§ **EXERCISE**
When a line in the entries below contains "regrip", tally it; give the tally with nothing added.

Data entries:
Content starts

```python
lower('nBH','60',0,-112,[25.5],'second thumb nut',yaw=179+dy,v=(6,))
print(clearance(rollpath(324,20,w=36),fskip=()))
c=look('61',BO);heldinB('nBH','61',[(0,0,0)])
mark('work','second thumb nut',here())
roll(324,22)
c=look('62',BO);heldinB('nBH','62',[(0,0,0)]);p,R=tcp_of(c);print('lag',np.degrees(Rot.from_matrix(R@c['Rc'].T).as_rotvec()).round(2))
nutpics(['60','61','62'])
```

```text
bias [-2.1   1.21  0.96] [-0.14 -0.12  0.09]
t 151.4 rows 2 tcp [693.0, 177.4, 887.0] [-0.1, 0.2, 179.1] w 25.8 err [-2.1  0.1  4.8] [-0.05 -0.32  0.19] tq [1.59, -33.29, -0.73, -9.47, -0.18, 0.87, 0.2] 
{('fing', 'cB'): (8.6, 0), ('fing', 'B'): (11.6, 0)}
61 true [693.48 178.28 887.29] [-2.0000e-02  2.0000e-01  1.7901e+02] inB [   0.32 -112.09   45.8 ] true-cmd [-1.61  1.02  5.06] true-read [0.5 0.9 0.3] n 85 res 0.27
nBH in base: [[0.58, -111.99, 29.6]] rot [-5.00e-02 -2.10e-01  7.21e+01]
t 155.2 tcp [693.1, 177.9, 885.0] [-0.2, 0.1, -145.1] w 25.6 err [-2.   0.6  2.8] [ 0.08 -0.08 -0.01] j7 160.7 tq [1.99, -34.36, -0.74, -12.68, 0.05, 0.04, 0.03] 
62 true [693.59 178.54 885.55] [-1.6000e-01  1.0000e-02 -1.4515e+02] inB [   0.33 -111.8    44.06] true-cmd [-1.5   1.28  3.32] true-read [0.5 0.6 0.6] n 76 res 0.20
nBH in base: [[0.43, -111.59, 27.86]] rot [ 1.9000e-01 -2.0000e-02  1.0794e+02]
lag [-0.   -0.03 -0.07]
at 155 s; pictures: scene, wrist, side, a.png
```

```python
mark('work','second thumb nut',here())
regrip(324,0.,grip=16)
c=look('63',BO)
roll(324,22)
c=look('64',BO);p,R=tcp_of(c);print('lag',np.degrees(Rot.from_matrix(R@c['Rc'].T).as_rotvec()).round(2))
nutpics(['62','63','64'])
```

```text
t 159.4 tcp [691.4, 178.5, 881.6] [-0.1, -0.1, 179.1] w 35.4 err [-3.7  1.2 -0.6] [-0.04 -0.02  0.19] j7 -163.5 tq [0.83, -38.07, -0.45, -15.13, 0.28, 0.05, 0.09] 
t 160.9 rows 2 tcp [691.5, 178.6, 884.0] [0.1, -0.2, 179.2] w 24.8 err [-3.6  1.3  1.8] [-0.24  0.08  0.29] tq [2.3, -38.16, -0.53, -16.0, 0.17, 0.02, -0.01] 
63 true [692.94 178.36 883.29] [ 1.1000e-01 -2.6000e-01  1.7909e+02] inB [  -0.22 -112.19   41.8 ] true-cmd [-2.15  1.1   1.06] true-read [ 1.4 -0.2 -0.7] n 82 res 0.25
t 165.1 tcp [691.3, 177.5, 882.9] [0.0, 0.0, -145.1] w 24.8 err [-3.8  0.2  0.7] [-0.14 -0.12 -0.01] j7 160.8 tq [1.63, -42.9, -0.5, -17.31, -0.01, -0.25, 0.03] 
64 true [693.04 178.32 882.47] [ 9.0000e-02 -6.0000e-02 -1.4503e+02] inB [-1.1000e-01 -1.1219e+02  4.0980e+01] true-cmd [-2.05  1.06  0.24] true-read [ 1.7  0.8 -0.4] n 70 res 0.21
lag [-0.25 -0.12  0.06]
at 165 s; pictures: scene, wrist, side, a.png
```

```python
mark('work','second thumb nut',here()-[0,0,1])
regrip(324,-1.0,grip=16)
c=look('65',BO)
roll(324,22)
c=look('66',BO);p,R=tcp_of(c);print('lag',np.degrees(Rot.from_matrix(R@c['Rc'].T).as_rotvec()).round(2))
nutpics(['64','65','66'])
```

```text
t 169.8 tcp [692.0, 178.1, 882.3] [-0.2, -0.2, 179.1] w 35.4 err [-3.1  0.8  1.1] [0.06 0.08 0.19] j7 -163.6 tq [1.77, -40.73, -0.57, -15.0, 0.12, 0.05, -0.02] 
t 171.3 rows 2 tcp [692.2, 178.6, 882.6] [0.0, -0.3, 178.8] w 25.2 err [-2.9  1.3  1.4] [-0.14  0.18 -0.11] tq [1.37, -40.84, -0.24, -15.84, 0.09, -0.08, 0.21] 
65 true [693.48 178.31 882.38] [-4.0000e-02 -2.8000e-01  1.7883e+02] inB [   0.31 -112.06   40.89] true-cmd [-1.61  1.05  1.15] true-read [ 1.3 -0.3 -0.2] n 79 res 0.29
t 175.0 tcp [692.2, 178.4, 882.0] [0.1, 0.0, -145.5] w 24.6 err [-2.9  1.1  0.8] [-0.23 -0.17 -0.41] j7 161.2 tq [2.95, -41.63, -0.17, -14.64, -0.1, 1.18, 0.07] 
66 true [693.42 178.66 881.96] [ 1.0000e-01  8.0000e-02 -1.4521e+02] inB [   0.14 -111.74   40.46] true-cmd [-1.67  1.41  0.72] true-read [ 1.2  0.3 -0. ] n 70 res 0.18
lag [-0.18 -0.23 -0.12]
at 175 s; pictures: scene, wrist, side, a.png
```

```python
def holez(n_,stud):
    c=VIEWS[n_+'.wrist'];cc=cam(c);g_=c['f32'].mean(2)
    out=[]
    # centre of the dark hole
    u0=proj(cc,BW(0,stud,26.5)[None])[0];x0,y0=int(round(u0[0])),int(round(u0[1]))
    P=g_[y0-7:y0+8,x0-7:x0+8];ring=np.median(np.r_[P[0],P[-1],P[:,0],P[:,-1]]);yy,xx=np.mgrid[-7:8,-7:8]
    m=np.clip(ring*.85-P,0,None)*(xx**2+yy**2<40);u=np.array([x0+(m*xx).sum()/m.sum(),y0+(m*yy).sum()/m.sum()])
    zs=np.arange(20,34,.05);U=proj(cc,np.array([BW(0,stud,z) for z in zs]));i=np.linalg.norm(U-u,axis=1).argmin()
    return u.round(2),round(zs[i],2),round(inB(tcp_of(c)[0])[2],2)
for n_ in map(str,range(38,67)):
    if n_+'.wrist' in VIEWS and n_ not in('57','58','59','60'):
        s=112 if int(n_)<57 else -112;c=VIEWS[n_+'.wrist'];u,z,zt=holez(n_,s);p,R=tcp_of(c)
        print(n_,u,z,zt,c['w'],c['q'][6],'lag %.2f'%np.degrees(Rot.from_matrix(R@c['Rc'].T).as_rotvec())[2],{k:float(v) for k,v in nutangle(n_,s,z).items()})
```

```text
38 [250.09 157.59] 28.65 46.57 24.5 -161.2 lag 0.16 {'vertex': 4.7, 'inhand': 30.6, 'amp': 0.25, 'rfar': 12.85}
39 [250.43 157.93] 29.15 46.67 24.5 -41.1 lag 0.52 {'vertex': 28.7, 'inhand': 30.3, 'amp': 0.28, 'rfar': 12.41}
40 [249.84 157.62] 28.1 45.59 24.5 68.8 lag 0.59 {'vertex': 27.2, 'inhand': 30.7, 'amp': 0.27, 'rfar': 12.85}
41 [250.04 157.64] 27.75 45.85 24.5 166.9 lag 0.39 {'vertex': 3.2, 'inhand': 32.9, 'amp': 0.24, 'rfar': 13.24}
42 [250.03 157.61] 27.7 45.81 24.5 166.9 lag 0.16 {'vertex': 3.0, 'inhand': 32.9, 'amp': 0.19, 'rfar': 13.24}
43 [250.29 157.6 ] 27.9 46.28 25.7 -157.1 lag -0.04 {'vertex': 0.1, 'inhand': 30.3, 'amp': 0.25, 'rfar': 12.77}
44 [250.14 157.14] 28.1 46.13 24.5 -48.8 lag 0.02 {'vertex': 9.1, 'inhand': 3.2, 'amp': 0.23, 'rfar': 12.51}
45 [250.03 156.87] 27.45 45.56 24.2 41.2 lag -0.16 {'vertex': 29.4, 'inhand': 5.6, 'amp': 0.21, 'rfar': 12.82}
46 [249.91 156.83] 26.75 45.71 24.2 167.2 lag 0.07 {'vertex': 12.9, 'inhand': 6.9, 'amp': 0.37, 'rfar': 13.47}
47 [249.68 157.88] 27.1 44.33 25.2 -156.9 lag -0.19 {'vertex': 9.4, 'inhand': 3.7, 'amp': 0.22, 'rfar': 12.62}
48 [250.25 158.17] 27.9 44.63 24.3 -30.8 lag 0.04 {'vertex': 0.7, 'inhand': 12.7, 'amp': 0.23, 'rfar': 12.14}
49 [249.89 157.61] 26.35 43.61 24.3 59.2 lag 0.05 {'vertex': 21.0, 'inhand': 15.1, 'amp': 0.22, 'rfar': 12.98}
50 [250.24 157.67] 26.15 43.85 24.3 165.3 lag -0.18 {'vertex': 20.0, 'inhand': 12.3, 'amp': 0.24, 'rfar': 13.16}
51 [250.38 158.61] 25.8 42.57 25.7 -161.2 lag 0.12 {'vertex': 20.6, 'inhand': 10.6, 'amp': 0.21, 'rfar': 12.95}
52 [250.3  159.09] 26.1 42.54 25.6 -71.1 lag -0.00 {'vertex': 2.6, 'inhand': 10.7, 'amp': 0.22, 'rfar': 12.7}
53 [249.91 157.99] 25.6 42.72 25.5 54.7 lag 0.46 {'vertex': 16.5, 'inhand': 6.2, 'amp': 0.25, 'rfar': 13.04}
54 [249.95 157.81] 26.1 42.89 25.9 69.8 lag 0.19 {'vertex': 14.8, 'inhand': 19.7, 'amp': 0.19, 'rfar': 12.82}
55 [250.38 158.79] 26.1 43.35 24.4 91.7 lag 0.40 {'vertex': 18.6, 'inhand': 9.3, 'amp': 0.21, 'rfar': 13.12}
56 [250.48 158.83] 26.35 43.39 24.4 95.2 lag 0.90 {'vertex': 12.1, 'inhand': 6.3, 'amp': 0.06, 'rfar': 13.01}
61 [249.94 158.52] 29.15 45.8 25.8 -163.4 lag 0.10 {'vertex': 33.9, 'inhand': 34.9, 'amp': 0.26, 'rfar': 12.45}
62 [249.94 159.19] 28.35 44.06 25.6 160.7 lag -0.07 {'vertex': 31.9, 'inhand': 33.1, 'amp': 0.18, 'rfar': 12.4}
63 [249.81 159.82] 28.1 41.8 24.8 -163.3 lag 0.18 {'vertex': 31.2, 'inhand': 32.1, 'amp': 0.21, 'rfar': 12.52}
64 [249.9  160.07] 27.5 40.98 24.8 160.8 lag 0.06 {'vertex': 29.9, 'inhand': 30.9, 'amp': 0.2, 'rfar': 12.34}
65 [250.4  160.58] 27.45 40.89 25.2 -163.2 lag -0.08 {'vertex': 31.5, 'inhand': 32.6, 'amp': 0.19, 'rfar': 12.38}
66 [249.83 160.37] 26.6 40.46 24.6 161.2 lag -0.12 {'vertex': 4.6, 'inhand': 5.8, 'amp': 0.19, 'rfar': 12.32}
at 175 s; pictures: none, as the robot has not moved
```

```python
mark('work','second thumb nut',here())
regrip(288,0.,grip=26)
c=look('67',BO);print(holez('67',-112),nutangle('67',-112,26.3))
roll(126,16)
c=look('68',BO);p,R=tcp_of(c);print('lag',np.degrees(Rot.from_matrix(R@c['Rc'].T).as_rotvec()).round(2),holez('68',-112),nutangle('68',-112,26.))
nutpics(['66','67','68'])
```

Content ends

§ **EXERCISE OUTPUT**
3